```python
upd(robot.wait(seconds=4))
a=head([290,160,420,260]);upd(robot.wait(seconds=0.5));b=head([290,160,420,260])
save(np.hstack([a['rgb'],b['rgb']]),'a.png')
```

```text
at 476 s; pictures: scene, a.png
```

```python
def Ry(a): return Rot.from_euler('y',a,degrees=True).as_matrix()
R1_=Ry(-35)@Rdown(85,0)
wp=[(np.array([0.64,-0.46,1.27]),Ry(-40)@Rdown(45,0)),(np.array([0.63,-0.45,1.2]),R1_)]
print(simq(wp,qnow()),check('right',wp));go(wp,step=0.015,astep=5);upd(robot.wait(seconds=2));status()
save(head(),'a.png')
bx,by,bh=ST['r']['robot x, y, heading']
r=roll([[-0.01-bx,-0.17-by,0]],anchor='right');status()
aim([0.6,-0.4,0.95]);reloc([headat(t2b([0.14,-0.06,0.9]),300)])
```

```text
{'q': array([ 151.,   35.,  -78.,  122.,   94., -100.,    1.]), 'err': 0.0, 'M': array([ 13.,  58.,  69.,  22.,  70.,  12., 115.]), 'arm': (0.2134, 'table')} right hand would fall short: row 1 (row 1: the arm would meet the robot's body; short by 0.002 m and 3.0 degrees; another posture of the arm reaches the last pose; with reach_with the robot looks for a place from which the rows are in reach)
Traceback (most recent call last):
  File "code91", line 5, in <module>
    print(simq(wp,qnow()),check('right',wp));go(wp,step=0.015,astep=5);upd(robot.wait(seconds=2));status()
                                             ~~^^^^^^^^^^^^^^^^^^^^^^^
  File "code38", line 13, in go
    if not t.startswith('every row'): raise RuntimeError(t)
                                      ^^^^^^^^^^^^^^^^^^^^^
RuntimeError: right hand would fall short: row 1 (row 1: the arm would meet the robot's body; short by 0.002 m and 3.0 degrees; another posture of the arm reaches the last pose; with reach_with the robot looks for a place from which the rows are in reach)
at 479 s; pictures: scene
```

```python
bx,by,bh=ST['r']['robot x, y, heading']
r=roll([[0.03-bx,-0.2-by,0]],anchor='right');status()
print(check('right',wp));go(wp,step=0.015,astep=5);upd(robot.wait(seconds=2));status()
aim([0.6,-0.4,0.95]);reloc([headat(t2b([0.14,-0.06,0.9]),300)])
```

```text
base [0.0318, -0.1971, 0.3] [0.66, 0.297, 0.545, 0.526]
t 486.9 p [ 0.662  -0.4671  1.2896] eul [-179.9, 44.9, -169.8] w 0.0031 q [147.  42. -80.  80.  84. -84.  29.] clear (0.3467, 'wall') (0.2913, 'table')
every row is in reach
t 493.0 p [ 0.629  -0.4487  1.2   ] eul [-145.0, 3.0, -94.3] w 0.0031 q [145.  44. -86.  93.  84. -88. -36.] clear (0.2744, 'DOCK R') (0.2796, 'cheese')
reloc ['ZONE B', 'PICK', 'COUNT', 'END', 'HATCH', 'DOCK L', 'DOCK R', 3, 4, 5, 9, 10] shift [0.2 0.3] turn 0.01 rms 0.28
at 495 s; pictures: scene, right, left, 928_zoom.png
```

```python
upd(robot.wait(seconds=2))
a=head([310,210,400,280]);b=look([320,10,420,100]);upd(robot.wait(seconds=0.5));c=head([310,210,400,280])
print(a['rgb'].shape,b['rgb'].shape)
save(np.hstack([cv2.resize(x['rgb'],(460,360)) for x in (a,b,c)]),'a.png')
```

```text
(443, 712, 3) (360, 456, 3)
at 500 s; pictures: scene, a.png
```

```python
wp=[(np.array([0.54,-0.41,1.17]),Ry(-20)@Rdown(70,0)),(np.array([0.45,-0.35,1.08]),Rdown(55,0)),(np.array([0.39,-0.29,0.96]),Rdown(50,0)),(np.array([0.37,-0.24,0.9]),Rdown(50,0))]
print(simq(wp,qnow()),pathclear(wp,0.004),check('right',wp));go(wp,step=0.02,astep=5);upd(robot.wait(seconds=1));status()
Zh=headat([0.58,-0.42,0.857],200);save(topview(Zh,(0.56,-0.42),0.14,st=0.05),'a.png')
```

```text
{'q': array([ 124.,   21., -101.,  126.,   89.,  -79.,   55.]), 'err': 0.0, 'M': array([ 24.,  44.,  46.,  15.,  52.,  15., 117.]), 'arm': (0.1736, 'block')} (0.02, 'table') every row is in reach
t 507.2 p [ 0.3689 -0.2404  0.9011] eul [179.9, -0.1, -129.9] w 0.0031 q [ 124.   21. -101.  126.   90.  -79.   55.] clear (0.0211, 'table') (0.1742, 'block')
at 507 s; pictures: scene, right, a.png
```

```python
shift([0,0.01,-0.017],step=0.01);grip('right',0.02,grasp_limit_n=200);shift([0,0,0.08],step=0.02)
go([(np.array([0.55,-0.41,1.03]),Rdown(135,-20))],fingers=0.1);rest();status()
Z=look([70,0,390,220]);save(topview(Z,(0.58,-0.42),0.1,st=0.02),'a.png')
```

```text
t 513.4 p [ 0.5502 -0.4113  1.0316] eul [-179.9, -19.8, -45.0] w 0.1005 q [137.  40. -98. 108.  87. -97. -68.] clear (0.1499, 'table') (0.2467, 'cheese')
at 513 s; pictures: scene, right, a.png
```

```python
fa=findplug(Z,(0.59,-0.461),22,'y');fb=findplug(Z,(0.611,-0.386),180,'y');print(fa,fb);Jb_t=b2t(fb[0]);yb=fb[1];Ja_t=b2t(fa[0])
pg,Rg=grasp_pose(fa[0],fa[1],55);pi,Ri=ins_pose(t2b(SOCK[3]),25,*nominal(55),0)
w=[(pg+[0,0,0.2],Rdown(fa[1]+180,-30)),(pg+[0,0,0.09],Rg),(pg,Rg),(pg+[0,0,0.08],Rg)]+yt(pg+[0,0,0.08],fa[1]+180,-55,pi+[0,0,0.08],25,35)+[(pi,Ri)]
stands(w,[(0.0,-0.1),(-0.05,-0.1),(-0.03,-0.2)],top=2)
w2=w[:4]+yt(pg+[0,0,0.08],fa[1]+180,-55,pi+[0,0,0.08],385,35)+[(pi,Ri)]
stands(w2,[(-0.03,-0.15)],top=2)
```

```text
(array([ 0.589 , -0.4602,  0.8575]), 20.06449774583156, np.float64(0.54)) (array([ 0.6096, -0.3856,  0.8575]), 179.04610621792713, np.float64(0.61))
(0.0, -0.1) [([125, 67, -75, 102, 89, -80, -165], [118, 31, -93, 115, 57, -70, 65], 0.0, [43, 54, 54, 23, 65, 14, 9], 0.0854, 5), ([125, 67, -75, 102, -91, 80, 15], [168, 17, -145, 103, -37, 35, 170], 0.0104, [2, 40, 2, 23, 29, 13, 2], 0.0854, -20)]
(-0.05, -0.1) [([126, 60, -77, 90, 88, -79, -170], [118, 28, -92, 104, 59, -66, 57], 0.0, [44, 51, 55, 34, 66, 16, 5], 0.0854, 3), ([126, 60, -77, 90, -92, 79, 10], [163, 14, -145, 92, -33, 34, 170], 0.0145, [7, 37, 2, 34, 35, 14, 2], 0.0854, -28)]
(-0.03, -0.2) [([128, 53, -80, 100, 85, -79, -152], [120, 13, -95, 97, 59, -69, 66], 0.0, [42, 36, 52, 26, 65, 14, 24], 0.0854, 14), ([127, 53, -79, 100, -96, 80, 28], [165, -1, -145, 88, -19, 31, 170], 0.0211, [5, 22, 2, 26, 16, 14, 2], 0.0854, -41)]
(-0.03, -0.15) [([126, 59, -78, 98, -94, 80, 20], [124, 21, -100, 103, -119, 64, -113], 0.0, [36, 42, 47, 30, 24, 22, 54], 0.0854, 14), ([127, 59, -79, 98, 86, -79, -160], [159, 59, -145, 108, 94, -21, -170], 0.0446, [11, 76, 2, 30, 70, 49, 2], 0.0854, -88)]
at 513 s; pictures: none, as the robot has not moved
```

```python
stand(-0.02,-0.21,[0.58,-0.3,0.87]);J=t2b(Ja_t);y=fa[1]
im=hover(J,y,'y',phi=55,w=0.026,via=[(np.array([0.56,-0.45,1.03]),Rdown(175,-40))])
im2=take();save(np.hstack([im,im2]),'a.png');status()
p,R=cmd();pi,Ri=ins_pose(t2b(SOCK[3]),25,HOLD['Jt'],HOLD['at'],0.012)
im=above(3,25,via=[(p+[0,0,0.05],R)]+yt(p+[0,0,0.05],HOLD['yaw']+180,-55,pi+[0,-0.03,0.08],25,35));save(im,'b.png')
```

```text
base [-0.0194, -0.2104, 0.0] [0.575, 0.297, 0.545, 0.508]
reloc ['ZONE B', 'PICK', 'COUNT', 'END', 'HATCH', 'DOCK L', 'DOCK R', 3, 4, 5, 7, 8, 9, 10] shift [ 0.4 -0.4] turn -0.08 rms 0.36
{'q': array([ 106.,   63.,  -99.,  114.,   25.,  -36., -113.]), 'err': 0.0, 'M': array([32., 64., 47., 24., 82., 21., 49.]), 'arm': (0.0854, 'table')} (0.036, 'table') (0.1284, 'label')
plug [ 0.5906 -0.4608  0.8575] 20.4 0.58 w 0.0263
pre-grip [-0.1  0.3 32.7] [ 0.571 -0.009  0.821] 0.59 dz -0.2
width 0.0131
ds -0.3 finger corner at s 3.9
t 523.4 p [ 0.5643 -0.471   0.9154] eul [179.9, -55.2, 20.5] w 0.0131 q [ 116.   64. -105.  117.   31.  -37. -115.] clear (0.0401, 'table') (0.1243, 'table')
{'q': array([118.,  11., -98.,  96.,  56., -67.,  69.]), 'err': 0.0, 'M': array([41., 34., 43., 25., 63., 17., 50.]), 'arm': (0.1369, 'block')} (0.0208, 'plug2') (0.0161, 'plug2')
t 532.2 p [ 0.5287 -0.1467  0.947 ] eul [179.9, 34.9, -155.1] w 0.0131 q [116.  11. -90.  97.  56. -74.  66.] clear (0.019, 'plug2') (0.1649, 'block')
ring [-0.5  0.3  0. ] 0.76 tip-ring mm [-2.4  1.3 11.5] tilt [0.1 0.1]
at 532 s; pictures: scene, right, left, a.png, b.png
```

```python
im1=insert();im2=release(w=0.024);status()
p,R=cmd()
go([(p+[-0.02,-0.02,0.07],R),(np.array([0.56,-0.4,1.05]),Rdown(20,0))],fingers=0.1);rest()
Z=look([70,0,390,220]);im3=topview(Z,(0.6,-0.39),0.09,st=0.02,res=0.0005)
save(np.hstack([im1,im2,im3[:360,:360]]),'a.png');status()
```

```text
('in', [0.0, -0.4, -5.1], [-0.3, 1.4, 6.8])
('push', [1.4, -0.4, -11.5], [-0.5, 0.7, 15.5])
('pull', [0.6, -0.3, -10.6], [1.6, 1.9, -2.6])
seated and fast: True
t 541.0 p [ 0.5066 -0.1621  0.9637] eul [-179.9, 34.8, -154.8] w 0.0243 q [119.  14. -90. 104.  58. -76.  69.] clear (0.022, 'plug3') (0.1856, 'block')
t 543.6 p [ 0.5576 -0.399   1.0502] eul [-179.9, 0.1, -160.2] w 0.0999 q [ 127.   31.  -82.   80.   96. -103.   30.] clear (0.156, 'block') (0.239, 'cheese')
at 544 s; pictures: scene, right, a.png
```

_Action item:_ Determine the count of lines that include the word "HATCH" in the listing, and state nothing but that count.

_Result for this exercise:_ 2